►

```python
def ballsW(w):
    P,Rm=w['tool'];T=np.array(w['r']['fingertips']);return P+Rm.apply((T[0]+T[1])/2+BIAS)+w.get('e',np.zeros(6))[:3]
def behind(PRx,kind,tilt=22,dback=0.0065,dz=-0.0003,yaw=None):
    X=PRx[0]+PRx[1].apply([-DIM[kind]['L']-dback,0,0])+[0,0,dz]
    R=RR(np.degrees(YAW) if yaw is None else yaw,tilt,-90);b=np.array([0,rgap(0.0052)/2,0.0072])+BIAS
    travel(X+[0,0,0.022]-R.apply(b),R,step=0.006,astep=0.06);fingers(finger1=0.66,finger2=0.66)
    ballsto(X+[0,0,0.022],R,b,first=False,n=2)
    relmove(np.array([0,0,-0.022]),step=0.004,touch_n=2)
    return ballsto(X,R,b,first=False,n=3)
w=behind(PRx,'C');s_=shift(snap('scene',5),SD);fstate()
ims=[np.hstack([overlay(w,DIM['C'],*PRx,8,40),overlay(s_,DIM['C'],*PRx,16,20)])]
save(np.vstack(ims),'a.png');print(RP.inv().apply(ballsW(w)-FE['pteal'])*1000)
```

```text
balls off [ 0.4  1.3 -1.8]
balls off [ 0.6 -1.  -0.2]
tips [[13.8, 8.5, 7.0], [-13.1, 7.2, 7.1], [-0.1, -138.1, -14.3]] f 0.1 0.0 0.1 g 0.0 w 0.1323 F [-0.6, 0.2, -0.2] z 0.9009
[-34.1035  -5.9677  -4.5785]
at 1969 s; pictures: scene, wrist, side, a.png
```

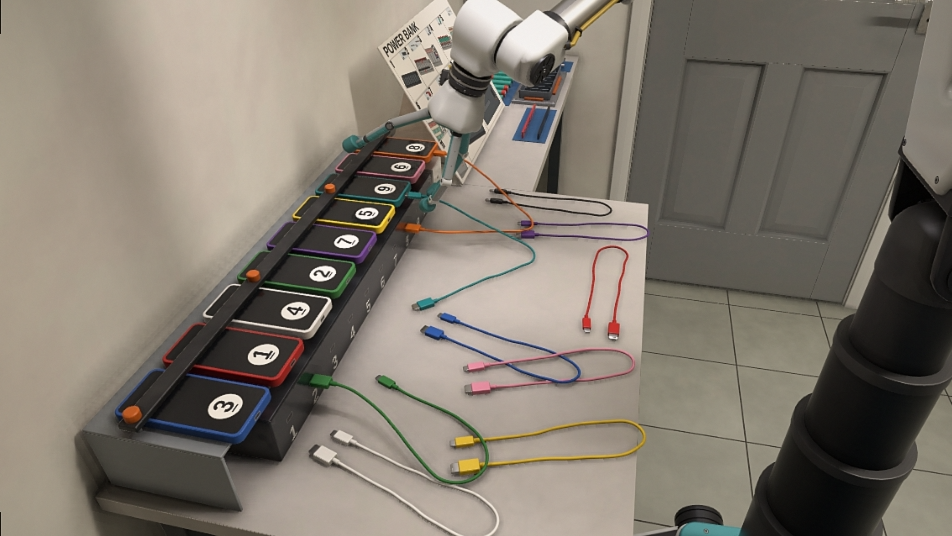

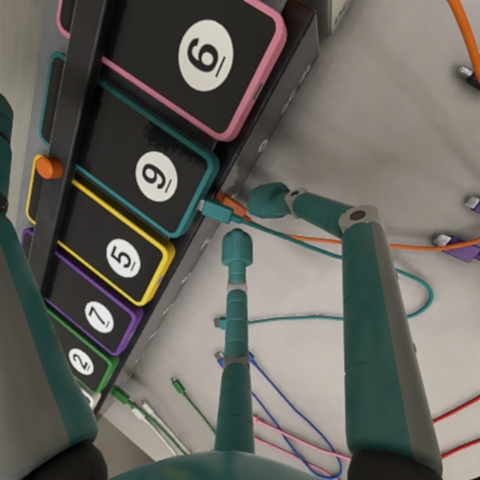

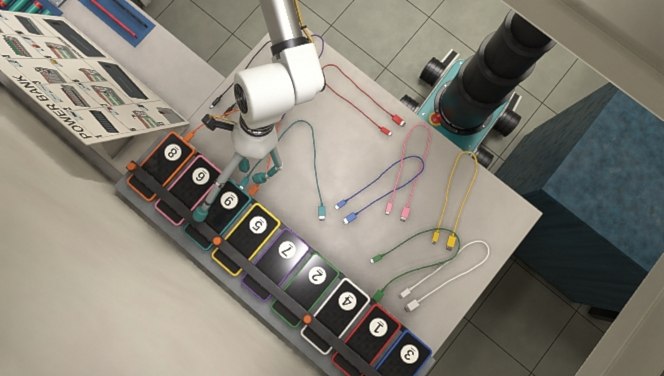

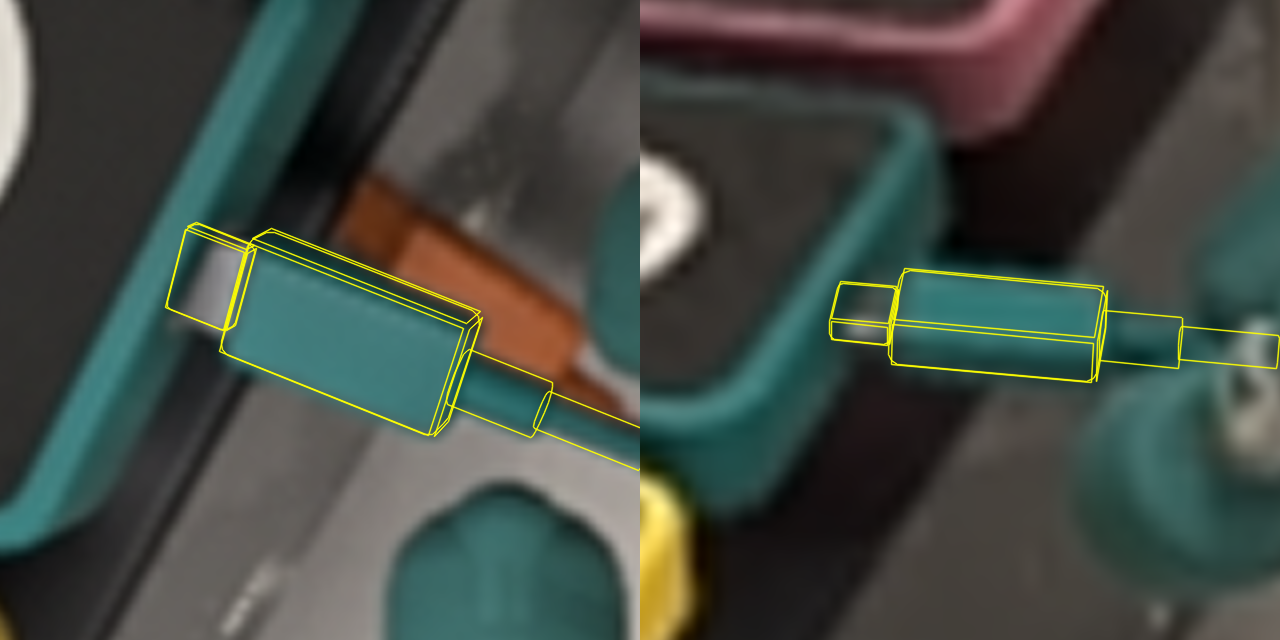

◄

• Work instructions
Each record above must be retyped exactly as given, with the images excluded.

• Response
```python
def ballsW(w):
    P,Rm=w['tool'];T=np.array(w['r']['fingertips']);return P+Rm.apply((T[0]+T[1])/2+BIAS)+w.get('e',np.zeros(6))[:3]
def behind(PRx,kind,tilt=22,dback=0.0065,dz=-0.0003,yaw=None):
    X=PRx[0]+PRx[1].apply([-DIM[kind]['L']-dback,0,0])+[0,0,dz]
    R=RR(np.degrees(YAW) if yaw is None else yaw,tilt,-90);b=np.array([0,rgap(0.0052)/2,0.0072])+BIAS
    travel(X+[0,0,0.022]-R.apply(b),R,step=0.006,astep=0.06);fingers(finger1=0.66,finger2=0.66)
    ballsto(X+[0,0,0.022],R,b,first=False,n=2)
    relmove(np.array([0,0,-0.022]),step=0.004,touch_n=2)
    return ballsto(X,R,b,first=False,n=3)
w=behind(PRx,'C');s_=shift(snap('scene',5),SD);fstate()
ims=[np.hstack([overlay(w,DIM['C'],*PRx,8,40),overlay(s_,DIM['C'],*PRx,16,20)])]
save(np.vstack(ims),'a.png');print(RP.inv().apply(ballsW(w)-FE['pteal'])*1000)
```

```text
balls off [ 0.4  1.3 -1.8]
balls off [ 0.6 -1.  -0.2]
tips [[13.8, 8.5, 7.0], [-13.1, 7.2, 7.1], [-0.1, -138.1, -14.3]] f 0.1 0.0 0.1 g 0.0 w 0.1323 F [-0.6, 0.2, -0.2] z 0.9009
[-34.1035  -5.9677  -4.5785]
at 1969 s; pictures: scene, wrist, side, a.png
```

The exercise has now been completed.